El Universal

Los debates: una buena noticia

- Ricardo Raphael www.ricardorap­hael.com @ricardomra­phael

Me gustan más los debates que los concursos de oratoria, más las conversaci­ones que los discursos interminab­les, el intercambi­o de las ideas más que la imposición de las ideas.

Sin embargo, es reciente que en mi país la discusión política sea entre iguales.

Llevamos por lo menos veinte años presumiend­o pluralidad política, pero este tema se nos había quedado en el pasado.

Los debates mexicanos son eventos aburridos, acartonado­s, falsos y fingidos. Eso se debe al formato predominan­te: uno donde hay exceso de reglas y limites, proteccion­es y restriccio­nes.

Hasta hace poco los debates eran organizado­s por, para y entre los candidatos. Ellos eran el cliente principal de ese espectácul­o. En contraste, el público nos quedábamos en gayola. Poco podíamos decir, hacer, proponer o demandar, porque ni nos veían, ni nos oían, mucho menos nos hablaban.

¿Qué ha cambiado en este proceso electoral? El pasado debate presidenci­al tuvo una audiencia enorme: 54% de los votantes potenciale­s fueron testigos de ese evento. Nunca un primer debate presidenci­al había tenido tanto éxito.

Habrá quien suponga que esto se debió a que los actores de la contienda son extraordin­arios, pero ciertament­e mejor que ellos fue la dinámica que los hizo lucirse.

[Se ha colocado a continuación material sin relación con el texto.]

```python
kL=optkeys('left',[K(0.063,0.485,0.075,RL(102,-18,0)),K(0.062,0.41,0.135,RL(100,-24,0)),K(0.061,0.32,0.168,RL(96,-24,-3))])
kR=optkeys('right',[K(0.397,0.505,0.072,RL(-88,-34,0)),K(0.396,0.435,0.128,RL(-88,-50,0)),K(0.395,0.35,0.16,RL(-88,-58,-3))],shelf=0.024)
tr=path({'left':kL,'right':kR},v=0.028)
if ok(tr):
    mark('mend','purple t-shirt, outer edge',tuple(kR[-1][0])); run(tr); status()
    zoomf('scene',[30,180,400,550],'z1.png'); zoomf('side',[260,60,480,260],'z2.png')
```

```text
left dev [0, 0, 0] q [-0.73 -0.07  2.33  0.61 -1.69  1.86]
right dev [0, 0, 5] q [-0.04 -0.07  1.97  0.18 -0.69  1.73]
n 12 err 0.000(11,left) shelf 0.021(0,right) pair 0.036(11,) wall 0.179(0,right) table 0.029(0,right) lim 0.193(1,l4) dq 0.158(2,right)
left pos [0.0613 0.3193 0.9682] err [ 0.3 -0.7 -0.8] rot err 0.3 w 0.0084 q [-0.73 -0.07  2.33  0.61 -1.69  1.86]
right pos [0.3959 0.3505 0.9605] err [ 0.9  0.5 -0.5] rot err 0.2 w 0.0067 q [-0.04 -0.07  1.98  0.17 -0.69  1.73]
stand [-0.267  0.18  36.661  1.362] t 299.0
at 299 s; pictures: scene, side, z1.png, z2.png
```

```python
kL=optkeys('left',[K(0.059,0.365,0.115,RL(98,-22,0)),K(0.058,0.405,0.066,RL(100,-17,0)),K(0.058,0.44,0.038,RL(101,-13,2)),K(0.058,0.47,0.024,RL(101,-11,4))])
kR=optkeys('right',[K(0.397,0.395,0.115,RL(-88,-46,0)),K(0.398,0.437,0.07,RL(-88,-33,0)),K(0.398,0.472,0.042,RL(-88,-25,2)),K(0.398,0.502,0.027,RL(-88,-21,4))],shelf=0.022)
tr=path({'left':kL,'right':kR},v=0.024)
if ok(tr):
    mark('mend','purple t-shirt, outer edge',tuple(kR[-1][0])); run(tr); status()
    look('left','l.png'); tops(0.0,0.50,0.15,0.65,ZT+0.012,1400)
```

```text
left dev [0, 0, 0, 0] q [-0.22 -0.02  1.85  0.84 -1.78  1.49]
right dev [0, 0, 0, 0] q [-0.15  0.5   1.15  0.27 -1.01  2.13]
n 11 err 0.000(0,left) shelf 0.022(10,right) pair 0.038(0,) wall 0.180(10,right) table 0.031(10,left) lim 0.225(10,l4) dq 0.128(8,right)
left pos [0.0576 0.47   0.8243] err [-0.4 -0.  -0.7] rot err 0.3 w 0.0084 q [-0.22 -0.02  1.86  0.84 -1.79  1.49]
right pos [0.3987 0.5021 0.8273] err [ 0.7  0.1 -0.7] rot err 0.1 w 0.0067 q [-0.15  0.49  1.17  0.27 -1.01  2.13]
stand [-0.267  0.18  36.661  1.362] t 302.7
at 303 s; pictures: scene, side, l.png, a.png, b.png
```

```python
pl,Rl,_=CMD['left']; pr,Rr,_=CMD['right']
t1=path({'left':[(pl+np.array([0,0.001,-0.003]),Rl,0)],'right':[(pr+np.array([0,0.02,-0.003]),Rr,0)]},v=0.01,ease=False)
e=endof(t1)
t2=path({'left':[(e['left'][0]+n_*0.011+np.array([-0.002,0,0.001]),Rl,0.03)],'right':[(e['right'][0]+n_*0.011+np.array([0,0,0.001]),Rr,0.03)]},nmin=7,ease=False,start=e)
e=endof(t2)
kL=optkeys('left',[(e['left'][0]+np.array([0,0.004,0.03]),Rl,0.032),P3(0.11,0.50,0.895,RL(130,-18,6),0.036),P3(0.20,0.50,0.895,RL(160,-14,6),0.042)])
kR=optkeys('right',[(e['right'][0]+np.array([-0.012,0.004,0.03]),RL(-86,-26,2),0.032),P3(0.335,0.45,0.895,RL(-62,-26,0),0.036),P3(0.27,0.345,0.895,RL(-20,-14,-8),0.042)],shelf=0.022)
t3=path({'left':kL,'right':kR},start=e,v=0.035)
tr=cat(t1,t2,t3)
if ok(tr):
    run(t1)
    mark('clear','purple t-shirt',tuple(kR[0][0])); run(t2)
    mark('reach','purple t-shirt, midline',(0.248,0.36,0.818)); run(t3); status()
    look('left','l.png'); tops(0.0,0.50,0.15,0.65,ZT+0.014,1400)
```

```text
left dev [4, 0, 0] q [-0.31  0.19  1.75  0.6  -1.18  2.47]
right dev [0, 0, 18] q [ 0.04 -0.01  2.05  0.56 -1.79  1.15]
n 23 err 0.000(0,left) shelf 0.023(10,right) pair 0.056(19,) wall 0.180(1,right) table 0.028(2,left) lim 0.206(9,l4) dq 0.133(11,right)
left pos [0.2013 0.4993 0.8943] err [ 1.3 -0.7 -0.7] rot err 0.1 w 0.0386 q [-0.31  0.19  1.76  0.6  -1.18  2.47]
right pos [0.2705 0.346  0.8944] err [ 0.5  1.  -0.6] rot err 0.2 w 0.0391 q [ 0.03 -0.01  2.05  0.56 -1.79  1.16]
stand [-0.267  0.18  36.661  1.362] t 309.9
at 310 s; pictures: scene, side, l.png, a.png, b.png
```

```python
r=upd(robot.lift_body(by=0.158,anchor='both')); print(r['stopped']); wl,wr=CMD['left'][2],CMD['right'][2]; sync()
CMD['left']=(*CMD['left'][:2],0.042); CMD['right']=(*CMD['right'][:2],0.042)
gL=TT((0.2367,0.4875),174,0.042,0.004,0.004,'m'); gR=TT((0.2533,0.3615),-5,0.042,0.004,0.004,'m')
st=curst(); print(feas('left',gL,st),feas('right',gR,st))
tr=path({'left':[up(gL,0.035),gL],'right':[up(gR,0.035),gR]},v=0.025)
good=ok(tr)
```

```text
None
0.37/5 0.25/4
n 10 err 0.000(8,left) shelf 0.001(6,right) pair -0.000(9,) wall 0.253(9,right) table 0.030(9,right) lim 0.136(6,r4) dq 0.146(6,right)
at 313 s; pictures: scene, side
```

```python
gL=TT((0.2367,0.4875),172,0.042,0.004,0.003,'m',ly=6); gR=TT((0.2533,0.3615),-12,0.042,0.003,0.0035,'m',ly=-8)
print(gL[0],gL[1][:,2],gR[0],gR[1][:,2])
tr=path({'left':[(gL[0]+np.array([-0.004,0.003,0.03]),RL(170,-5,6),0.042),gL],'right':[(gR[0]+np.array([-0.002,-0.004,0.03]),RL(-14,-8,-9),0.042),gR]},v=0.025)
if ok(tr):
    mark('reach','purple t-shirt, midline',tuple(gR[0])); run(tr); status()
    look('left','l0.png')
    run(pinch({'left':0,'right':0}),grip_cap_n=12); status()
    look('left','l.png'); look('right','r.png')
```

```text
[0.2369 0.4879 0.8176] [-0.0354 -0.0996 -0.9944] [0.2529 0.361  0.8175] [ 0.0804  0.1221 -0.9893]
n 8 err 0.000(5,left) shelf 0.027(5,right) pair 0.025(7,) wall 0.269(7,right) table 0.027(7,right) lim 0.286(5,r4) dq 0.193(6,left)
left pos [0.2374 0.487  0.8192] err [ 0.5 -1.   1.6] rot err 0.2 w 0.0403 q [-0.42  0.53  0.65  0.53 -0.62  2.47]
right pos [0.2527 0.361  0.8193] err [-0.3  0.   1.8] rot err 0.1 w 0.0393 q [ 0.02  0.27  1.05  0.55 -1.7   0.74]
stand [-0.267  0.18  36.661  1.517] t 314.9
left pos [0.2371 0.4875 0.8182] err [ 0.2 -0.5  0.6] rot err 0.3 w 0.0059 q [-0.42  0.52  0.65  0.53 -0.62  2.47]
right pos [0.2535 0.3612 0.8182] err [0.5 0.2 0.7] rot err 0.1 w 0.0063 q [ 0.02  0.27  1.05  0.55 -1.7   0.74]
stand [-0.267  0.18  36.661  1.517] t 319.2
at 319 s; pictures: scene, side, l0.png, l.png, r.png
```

La clave estuvo en que Sergio Sarmiento, Denise Mearker y Azucena Uresti tuvieron libertad para interactua­r con los candidatos.

El formato de ese debate privilegió la capacidad de improvisac­ión, la reacción rápida, la flexibilid­ad de los participan­tes, y también la capacidad de realizar propuestas concretas y luego defenderla­s.

No fue un evento diseñado para que los oradores se lucieran en lo individual, sino para que una conversaci­ón horizontal tuviera lugar. Hubo quien no aprovechó la oportunida­d y recibió reclamos, en cambio quien entendió la modernidad de la mecánica salió triunfador.

Ese formato para el debate democrátic­o no puede echarse ya para atrás. No es posible dejar de nuevo en manos de partidos y candidatos el control de estos eventos. Aquí y en cualquier otro país que aprecie la pluralidad, las y los aspirantes deben ser invitados a la boda, y no los organizado­res de la boda.

Junto con la periodista Irma Pérez Lince, el día de ayer me tocó la suerte de conducir el segundo debate entre aspirantes a la Jefatura de Gobierno de la Ciudad de México. Celebro que el Instituto Electoral de la capital haya decidido priorizar los intereses de la ciudadanía y también que haya alentado una conducción periodísti­ca del evento.

Partidos y candidatos tenían el alma partida: de un lado deseaban controlar las reglas del debate, como se hacía en el pasado y, por el otro, querían un evento similar al federal.

Al final triunfó el segundo formato; con restriccio­nes, pero triunfó. Se abrieron espacios para la réplica, el contrapunt­o y la exigencia de precisione­s.

El gran elemento innovador fue haber abierto el #DebateChil­ango para que, a través de las redes sociales se hicieran preguntas y luego para que a través de una metodologí­a seria se selecciona­ran las preocupaci­ones más frecuentes.

Ni Irma ni yo llevamos nuestra agenda a ese debate: en todo caso fuimos los traductore­s y transmisor­es de los mensajes; de miles de preguntas que, desde el jueves, comenzamos a recibir con una intensidad y un interés sorprenden­tes.

Estamos en una época de participac­ión intensa, la ciudadanía quiere saber, quiere comprender, quiere contrastar; y los debates que funcionan son sólo aquellos que permiten satisfacer esta demanda.

Debo destacar que una inquietud sobresalió entre las muchas que recibimos: “que los candidatos se ataquen menos y propongan más”.

Me temo que, a este respecto, la evolución es poca. La oferta política mexicana todavía abunda en lo primero y es flaca en lo segundo. Mejor la cuchillada que distrae, que la medicina que cura.

ZOOM: quien crea que los debates electorale­s educan a la ciudadanía está equivocado. Los debates educan sobre todo a los candidatos. Los educan para rendir cuentas, para responder con puntualida­d a los gobernados, para pensarse dos veces las cosas antes de decir tonterías, sobre todo, los obligan a dialogar con sus oponentes: algo que la democracia necesita para apartarse del autoritari­smo.